ごん ご どう だん
gon go dou dan
Today on "The Occasional Yo-ji" we have a failure of language. Literally. The kanji could be translated as "the failure of the methods of language."
3. Offensive to a point that defies encapsulation in words
I learned this one and had the opportunity to use it almost immediately. I was told that this is what you say to someone who does something really bad, when they violate one of the するわけにはいかない rules. When they do something that's forbidden based on societal rules... something that a person KNOWS that they shouldn't do, and yet they do it anyway. When I learned the するわけには行かない construction, Nirav's example was: クラスの前に先生の間違えを正すわけには行かない。 You don't correct the teacher's mistakes in front of the class. That may be true, especially here, but it's not quite so severe a situation that you'd say 言語道断. The lucky opportunity I stumbled across was this one: クラスの前に先生の顔を殴るわけには行かない。 You don't punch your teacher in the face in front of the class. THAT'S 言語道断 right there.

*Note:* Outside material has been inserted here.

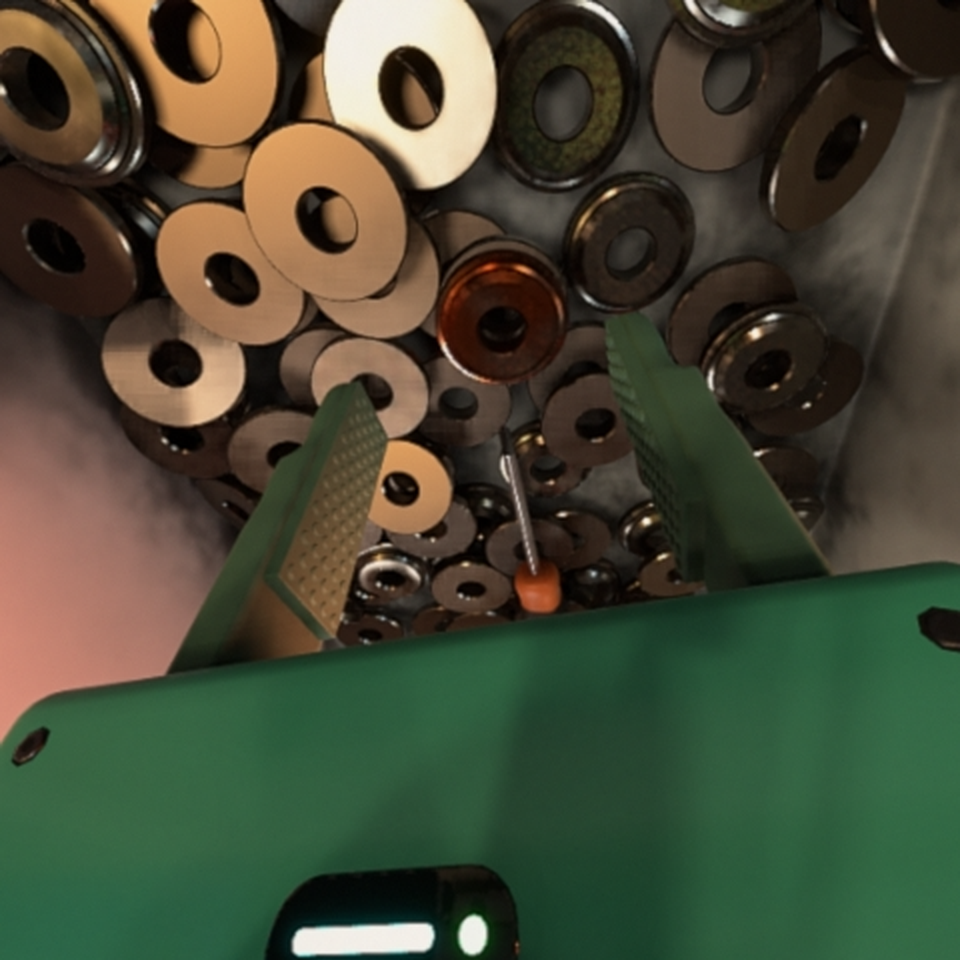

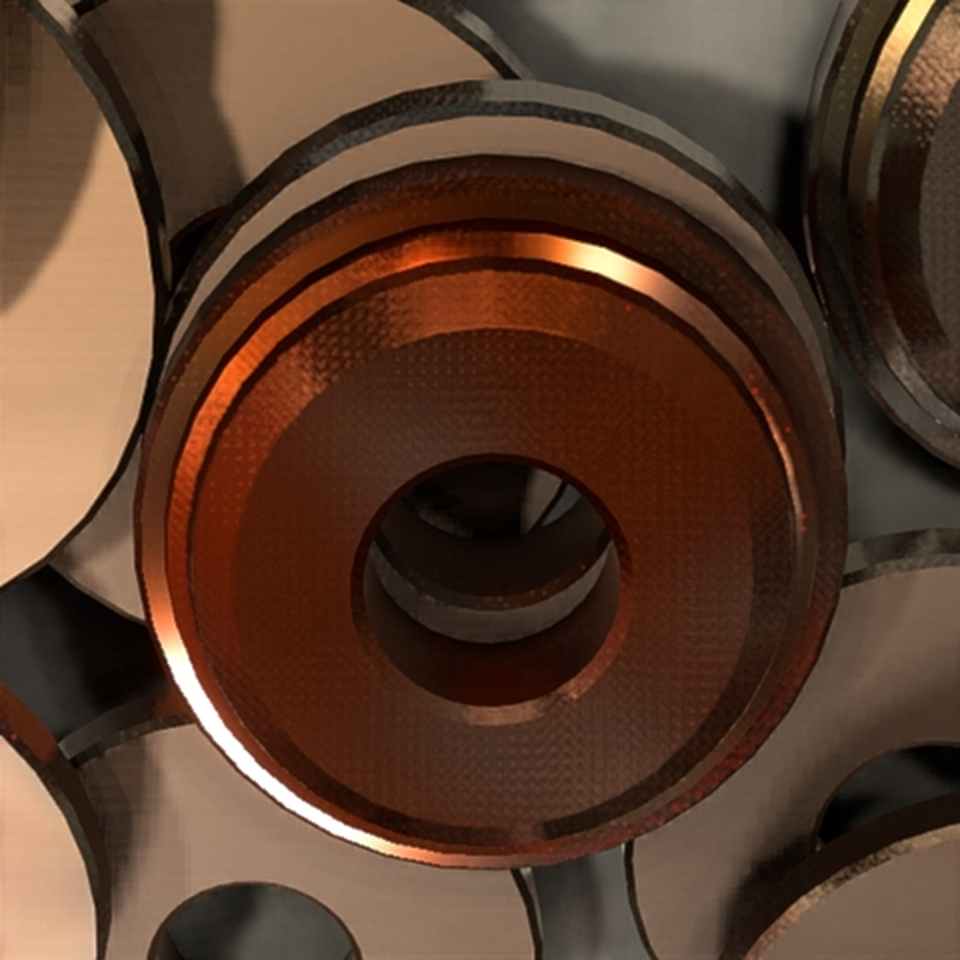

It was in the middle of kyuushoku with an elementary school student, and man, I could've understood it or forgiven it, if it had been during like, rough-housing time (2:30-3:15). But he was eating, I was eating... across the room. He got up, walked over to where I was sitting, looked at me, and then punched me, close-fisted square in the face.
In his defense, he is a first-grader.
In my defense, I've seen my co-workers at middle-school get punched in the face too many times to let that kind of behavior go un-yelled at.
You! Your wife is at the hospital, birthing a baby. You're getting wasted with your idiot gaijin friends! That's inexcusable!